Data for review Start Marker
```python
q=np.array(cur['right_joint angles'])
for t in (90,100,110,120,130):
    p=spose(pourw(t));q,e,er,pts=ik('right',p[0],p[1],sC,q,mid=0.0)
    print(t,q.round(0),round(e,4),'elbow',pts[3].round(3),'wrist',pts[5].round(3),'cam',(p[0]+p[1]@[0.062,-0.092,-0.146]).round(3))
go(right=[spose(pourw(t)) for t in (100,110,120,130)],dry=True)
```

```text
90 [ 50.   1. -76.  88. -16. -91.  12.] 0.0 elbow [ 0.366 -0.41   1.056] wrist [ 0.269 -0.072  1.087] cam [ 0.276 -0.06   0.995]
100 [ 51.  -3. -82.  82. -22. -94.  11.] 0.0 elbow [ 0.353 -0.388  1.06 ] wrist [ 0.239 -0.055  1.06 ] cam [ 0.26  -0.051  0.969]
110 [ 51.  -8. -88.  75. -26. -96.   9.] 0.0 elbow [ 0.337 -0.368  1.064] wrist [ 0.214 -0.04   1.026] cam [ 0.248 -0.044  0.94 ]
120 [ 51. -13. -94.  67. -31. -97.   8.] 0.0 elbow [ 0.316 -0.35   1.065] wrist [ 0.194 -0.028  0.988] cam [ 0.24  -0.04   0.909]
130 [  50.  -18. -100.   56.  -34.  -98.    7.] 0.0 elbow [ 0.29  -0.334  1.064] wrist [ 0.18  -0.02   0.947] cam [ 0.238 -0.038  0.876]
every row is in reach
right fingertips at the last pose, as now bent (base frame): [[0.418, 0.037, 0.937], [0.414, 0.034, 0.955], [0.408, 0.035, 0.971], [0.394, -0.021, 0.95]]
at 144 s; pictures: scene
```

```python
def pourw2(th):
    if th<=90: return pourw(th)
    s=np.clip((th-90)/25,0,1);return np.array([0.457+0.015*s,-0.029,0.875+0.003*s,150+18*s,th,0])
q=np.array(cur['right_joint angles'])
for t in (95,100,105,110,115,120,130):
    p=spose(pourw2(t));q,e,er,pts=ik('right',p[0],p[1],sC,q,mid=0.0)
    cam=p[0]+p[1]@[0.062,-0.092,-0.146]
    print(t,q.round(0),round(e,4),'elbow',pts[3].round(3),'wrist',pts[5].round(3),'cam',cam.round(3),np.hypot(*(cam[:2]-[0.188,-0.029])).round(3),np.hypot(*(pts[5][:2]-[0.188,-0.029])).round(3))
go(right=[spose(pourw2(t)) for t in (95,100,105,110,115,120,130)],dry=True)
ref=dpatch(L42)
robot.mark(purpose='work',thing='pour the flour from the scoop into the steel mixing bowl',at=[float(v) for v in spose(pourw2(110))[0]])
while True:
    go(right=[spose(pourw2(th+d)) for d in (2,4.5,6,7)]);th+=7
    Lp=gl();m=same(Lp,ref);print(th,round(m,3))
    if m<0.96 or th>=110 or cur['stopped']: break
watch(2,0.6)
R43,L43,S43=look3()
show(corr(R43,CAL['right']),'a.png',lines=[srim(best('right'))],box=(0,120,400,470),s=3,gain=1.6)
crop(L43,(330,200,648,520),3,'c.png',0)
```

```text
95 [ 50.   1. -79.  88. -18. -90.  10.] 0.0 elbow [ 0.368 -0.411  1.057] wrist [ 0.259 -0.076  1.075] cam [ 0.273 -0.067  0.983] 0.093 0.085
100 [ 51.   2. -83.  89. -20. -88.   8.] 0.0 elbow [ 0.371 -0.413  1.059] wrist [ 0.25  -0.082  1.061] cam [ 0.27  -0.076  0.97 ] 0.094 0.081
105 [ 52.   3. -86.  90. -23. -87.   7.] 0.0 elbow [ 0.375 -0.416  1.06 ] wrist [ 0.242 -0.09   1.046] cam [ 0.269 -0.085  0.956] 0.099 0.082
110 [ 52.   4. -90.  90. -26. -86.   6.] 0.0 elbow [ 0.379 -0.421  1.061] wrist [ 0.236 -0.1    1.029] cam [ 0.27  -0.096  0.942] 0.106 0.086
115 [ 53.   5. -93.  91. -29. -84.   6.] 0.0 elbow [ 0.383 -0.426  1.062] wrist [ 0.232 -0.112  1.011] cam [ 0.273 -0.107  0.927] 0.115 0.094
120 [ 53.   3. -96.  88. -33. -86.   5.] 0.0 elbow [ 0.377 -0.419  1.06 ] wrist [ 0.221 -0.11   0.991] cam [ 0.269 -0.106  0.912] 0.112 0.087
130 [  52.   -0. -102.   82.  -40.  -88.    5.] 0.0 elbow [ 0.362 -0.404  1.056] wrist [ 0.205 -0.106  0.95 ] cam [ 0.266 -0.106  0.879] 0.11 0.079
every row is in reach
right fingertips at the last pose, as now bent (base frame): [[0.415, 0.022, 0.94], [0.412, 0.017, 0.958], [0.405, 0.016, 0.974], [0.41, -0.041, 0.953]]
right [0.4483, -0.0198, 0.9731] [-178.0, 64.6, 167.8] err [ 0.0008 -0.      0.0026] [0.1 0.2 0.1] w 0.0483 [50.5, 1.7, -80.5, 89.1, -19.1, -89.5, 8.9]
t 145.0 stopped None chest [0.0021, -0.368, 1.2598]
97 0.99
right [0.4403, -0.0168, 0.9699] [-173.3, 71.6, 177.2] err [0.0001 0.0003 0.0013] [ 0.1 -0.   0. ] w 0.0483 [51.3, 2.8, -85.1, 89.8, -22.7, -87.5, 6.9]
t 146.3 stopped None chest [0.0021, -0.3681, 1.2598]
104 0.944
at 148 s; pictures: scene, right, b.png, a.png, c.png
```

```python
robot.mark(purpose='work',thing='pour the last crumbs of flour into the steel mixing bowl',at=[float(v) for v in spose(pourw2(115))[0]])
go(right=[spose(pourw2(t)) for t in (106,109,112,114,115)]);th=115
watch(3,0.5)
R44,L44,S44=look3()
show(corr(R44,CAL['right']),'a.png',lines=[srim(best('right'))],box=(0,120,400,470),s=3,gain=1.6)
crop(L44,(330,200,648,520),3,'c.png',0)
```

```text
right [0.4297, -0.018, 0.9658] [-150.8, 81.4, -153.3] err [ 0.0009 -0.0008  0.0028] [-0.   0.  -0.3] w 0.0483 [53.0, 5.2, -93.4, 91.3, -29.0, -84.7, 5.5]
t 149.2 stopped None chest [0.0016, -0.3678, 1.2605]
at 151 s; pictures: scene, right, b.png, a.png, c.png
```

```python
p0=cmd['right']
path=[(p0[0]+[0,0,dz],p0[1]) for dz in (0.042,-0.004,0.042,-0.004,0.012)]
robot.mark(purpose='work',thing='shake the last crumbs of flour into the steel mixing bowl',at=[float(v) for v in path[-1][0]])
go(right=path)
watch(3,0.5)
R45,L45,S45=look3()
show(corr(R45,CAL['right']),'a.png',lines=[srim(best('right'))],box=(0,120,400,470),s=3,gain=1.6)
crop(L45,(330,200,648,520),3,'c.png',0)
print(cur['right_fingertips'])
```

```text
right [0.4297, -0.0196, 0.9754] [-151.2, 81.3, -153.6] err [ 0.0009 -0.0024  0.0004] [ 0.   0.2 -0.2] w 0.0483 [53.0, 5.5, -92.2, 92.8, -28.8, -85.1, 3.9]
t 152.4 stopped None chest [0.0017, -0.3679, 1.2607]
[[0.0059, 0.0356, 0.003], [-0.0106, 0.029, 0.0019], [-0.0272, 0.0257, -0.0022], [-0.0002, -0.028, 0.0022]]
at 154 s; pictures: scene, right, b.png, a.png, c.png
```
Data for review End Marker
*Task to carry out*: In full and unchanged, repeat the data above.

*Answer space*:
```python
q=np.array(cur['right_joint angles'])
for t in (90,100,110,120,130):
    p=spose(pourw(t));q,e,er,pts=ik('right',p[0],p[1],sC,q,mid=0.0)
    print(t,q.round(0),round(e,4),'elbow',pts[3].round(3),'wrist',pts[5].round(3),'cam',(p[0]+p[1]@[0.062,-0.092,-0.146]).round(3))
go(right=[spose(pourw(t)) for t in (100,110,120,130)],dry=True)
```

```text
90 [ 50.   1. -76.  88. -16. -91.  12.] 0.0 elbow [ 0.366 -0.41   1.056] wrist [ 0.269 -0.072  1.087] cam [ 0.276 -0.06   0.995]
100 [ 51.  -3. -82.  82. -22. -94.  11.] 0.0 elbow [ 0.353 -0.388  1.06 ] wrist [ 0.239 -0.055  1.06 ] cam [ 0.26  -0.051  0.969]
110 [ 51.  -8. -88.  75. -26. -96.   9.] 0.0 elbow [ 0.337 -0.368  1.064] wrist [ 0.214 -0.04   1.026] cam [ 0.248 -0.044  0.94 ]
120 [ 51. -13. -94.  67. -31. -97.   8.] 0.0 elbow [ 0.316 -0.35   1.065] wrist [ 0.194 -0.028  0.988] cam [ 0.24  -0.04   0.909]
130 [  50.  -18. -100.   56.  -34.  -98.    7.] 0.0 elbow [ 0.29  -0.334  1.064] wrist [ 0.18  -0.02   0.947] cam [ 0.238 -0.038  0.876]
every row is in reach
right fingertips at the last pose, as now bent (base frame): [[0.418, 0.037, 0.937], [0.414, 0.034, 0.955], [0.408, 0.035, 0.971], [0.394, -0.021, 0.95]]
at 144 s; pictures: scene
```

```python
def pourw2(th):
    if th<=90: return pourw(th)
    s=np.clip((th-90)/25,0,1);return np.array([0.457+0.015*s,-0.029,0.875+0.003*s,150+18*s,th,0])
q=np.array(cur['right_joint angles'])
for t in (95,100,105,110,115,120,130):
    p=spose(pourw2(t));q,e,er,pts=ik('right',p[0],p[1],sC,q,mid=0.0)
    cam=p[0]+p[1]@[0.062,-0.092,-0.146]
    print(t,q.round(0),round(e,4),'elbow',pts[3].round(3),'wrist',pts[5].round(3),'cam',cam.round(3),np.hypot(*(cam[:2]-[0.188,-0.029])).round(3),np.hypot(*(pts[5][:2]-[0.188,-0.029])).round(3))
go(right=[spose(pourw2(t)) for t in (95,100,105,110,115,120,130)],dry=True)
ref=dpatch(L42)
robot.mark(purpose='work',thing='pour the flour from the scoop into the steel mixing bowl',at=[float(v) for v in spose(pourw2(110))[0]])
while True:
    go(right=[spose(pourw2(th+d)) for d in (2,4.5,6,7)]);th+=7
    Lp=gl();m=same(Lp,ref);print(th,round(m,3))
    if m<0.96 or th>=110 or cur['stopped']: break
watch(2,0.6)
R43,L43,S43=look3()
show(corr(R43,CAL['right']),'a.png',lines=[srim(best('right'))],box=(0,120,400,470),s=3,gain=1.6)
crop(L43,(330,200,648,520),3,'c.png',0)
```

```text
95 [ 50.   1. -79.  88. -18. -90.  10.] 0.0 elbow [ 0.368 -0.411  1.057] wrist [ 0.259 -0.076  1.075] cam [ 0.273 -0.067  0.983] 0.093 0.085
100 [ 51.   2. -83.  89. -20. -88.   8.] 0.0 elbow [ 0.371 -0.413  1.059] wrist [ 0.25  -0.082  1.061] cam [ 0.27  -0.076  0.97 ] 0.094 0.081
105 [ 52.   3. -86.  90. -23. -87.   7.] 0.0 elbow [ 0.375 -0.416  1.06 ] wrist [ 0.242 -0.09   1.046] cam [ 0.269 -0.085  0.956] 0.099 0.082
110 [ 52.   4. -90.  90. -26. -86.   6.] 0.0 elbow [ 0.379 -0.421  1.061] wrist [ 0.236 -0.1    1.029] cam [ 0.27  -0.096  0.942] 0.106 0.086
115 [ 53.   5. -93.  91. -29. -84.   6.] 0.0 elbow [ 0.383 -0.426  1.062] wrist [ 0.232 -0.112  1.011] cam [ 0.273 -0.107  0.927] 0.115 0.094
120 [ 53.   3. -96.  88. -33. -86.   5.] 0.0 elbow [ 0.377 -0.419  1.06 ] wrist [ 0.221 -0.11   0.991] cam [ 0.269 -0.106  0.912] 0.112 0.087
130 [  52.   -0. -102.   82.  -40.  -88.    5.] 0.0 elbow [ 0.362 -0.404  1.056] wrist [ 0.205 -0.106  0.95 ] cam [ 0.266 -0.106  0.879] 0.11 0.079
every row is in reach
right fingertips at the last pose, as now bent (base frame): [[0.415, 0.022, 0.94], [0.412, 0.017, 0.958], [0.405, 0.016, 0.974], [0.41, -0.041, 0.953]]
right [0.4483, -0.0198, 0.9731] [-178.0, 64.6, 167.8] err [ 0.0008 -0.      0.0026] [0.1 0.2 0.1] w 0.0483 [50.5, 1.7, -80.5, 89.1, -19.1, -89.5, 8.9]
t 145.0 stopped None chest [0.0021, -0.368, 1.2598]
97 0.99
right [0.4403, -0.0168, 0.9699] [-173.3, 71.6, 177.2] err [0.0001 0.0003 0.0013] [ 0.1 -0.   0. ] w 0.0483 [51.3, 2.8, -85.1, 89.8, -22.7, -87.5, 6.9]
t 146.3 stopped None chest [0.0021, -0.3681, 1.2598]
104 0.944
at 148 s; pictures: scene, right, b.png, a.png, c.png
```

```python
robot.mark(purpose='work',thing='pour the last crumbs of flour into the steel mixing bowl',at=[float(v) for v in spose(pourw2(115))[0]])
go(right=[spose(pourw2(t)) for t in (106,109,112,114,115)]);th=115
watch(3,0.5)
R44,L44,S44=look3()
show(corr(R44,CAL['right']),'a.png',lines=[srim(best('right'))],box=(0,120,400,470),s=3,gain=1.6)
crop(L44,(330,200,648,520),3,'c.png',0)
```

```text
right [0.4297, -0.018, 0.9658] [-150.8, 81.4, -153.3] err [ 0.0009 -0.0008  0.0028] [-0.   0.  -0.3] w 0.0483 [53.0, 5.2, -93.4, 91.3, -29.0, -84.7, 5.5]
t 149.2 stopped None chest [0.0016, -0.3678, 1.2605]
at 151 s; pictures: scene, right, b.png, a.png, c.png
```

```python
p0=cmd['right']
path=[(p0[0]+[0,0,dz],p0[1]) for dz in (0.042,-0.004,0.042,-0.004,0.012)]
robot.mark(purpose='work',thing='shake the last crumbs of flour into the steel mixing bowl',at=[float(v) for v in path[-1][0]])
go(right=path)
watch(3,0.5)
R45,L45,S45=look3()
show(corr(R45,CAL['right']),'a.png',lines=[srim(best('right'))],box=(0,120,400,470),s=3,gain=1.6)
crop(L45,(330,200,648,520),3,'c.png',0)
print(cur['right_fingertips'])
```

```text
right [0.4297, -0.0196, 0.9754] [-151.2, 81.3, -153.6] err [ 0.0009 -0.0024  0.0004] [ 0.   0.2 -0.2] w 0.0483 [53.0, 5.5, -92.2, 92.8, -28.8, -85.1, 3.9]
t 152.4 stopped None chest [0.0017, -0.3679, 1.2607]
[[0.0059, 0.0356, 0.003], [-0.0106, 0.029, 0.0019], [-0.0272, 0.0257, -0.0022], [-0.0002, -0.028, 0.0022]]
at 154 s; pictures: scene, right, b.png, a.png, c.png
```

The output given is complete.